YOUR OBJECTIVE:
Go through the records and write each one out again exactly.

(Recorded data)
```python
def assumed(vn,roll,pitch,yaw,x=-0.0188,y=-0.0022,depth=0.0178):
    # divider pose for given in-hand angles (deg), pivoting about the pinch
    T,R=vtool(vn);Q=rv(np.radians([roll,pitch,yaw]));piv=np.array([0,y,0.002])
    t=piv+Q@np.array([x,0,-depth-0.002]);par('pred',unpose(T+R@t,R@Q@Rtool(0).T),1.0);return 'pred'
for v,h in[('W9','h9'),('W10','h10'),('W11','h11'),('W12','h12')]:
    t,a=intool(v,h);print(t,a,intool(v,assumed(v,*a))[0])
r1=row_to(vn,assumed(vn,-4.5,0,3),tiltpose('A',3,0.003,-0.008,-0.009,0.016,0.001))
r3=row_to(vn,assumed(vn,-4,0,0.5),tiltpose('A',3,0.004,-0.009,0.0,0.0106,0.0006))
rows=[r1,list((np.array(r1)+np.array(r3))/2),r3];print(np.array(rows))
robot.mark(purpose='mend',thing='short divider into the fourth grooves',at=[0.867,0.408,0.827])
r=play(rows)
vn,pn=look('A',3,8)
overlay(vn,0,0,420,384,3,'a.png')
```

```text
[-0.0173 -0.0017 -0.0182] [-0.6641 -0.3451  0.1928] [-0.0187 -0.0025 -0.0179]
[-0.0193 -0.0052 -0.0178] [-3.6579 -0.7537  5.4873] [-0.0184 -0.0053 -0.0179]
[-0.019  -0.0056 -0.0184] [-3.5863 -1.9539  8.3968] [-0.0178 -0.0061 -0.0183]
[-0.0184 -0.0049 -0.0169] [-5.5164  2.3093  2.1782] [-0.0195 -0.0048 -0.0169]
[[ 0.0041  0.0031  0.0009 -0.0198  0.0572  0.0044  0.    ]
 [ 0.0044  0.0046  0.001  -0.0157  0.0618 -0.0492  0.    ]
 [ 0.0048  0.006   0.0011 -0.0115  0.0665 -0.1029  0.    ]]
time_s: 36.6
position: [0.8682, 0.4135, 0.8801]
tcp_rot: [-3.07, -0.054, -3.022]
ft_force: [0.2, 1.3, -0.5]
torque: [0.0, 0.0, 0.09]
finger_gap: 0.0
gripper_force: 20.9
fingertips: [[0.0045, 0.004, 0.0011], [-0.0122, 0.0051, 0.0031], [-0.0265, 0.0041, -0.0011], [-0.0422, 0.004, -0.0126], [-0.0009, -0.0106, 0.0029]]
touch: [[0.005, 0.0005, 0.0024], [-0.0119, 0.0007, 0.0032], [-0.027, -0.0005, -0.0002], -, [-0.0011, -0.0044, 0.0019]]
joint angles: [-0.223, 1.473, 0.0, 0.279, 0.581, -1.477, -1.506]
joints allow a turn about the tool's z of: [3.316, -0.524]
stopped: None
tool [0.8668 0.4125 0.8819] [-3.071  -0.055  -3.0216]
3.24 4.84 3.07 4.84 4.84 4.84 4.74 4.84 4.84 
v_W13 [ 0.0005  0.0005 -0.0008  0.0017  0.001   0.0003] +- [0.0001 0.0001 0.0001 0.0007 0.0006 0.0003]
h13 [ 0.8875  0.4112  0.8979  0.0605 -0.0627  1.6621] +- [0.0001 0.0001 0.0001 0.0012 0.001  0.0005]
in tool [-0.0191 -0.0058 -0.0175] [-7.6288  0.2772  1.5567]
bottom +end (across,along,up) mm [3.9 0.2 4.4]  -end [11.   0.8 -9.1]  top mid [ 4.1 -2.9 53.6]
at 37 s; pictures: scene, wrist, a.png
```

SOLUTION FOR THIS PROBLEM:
```python
def assumed(vn,roll,pitch,yaw,x=-0.0188,y=-0.0022,depth=0.0178):
    # divider pose for given in-hand angles (deg), pivoting about the pinch
    T,R=vtool(vn);Q=rv(np.radians([roll,pitch,yaw]));piv=np.array([0,y,0.002])
    t=piv+Q@np.array([x,0,-depth-0.002]);par('pred',unpose(T+R@t,R@Q@Rtool(0).T),1.0);return 'pred'
for v,h in[('W9','h9'),('W10','h10'),('W11','h11'),('W12','h12')]:
    t,a=intool(v,h);print(t,a,intool(v,assumed(v,*a))[0])
r1=row_to(vn,assumed(vn,-4.5,0,3),tiltpose('A',3,0.003,-0.008,-0.009,0.016,0.001))
r3=row_to(vn,assumed(vn,-4,0,0.5),tiltpose('A',3,0.004,-0.009,0.0,0.0106,0.0006))
rows=[r1,list((np.array(r1)+np.array(r3))/2),r3];print(np.array(rows))
robot.mark(purpose='mend',thing='short divider into the fourth grooves',at=[0.867,0.408,0.827])
r=play(rows)
vn,pn=look('A',3,8)
overlay(vn,0,0,420,384,3,'a.png')
```

```text
[-0.0173 -0.0017 -0.0182] [-0.6641 -0.3451  0.1928] [-0.0187 -0.0025 -0.0179]
[-0.0193 -0.0052 -0.0178] [-3.6579 -0.7537  5.4873] [-0.0184 -0.0053 -0.0179]
[-0.019  -0.0056 -0.0184] [-3.5863 -1.9539  8.3968] [-0.0178 -0.0061 -0.0183]
[-0.0184 -0.0049 -0.0169] [-5.5164  2.3093  2.1782] [-0.0195 -0.0048 -0.0169]
[[ 0.0041  0.0031  0.0009 -0.0198  0.0572  0.0044  0.    ]
 [ 0.0044  0.0046  0.001  -0.0157  0.0618 -0.0492  0.    ]
 [ 0.0048  0.006   0.0011 -0.0115  0.0665 -0.1029  0.    ]]
time_s: 36.6
position: [0.8682, 0.4135, 0.8801]
tcp_rot: [-3.07, -0.054, -3.022]
ft_force: [0.2, 1.3, -0.5]
torque: [0.0, 0.0, 0.09]
finger_gap: 0.0
gripper_force: 20.9
fingertips: [[0.0045, 0.004, 0.0011], [-0.0122, 0.0051, 0.0031], [-0.0265, 0.0041, -0.0011], [-0.0422, 0.004, -0.0126], [-0.0009, -0.0106, 0.0029]]
touch: [[0.005, 0.0005, 0.0024], [-0.0119, 0.0007, 0.0032], [-0.027, -0.0005, -0.0002], -, [-0.0011, -0.0044, 0.0019]]
joint angles: [-0.223, 1.473, 0.0, 0.279, 0.581, -1.477, -1.506]
joints allow a turn about the tool's z of: [3.316, -0.524]
stopped: None
tool [0.8668 0.4125 0.8819] [-3.071  -0.055  -3.0216]
3.24 4.84 3.07 4.84 4.84 4.84 4.74 4.84 4.84 
v_W13 [ 0.0005  0.0005 -0.0008  0.0017  0.001   0.0003] +- [0.0001 0.0001 0.0001 0.0007 0.0006 0.0003]
h13 [ 0.8875  0.4112  0.8979  0.0605 -0.0627  1.6621] +- [0.0001 0.0001 0.0001 0.0012 0.001  0.0005]
in tool [-0.0191 -0.0058 -0.0175] [-7.6288  0.2772  1.5567]
bottom +end (across,along,up) mm [3.9 0.2 4.4]  -end [11.   0.8 -9.1]  top mid [ 4.1 -2.9 53.6]
at 37 s; pictures: scene, wrist, a.png
```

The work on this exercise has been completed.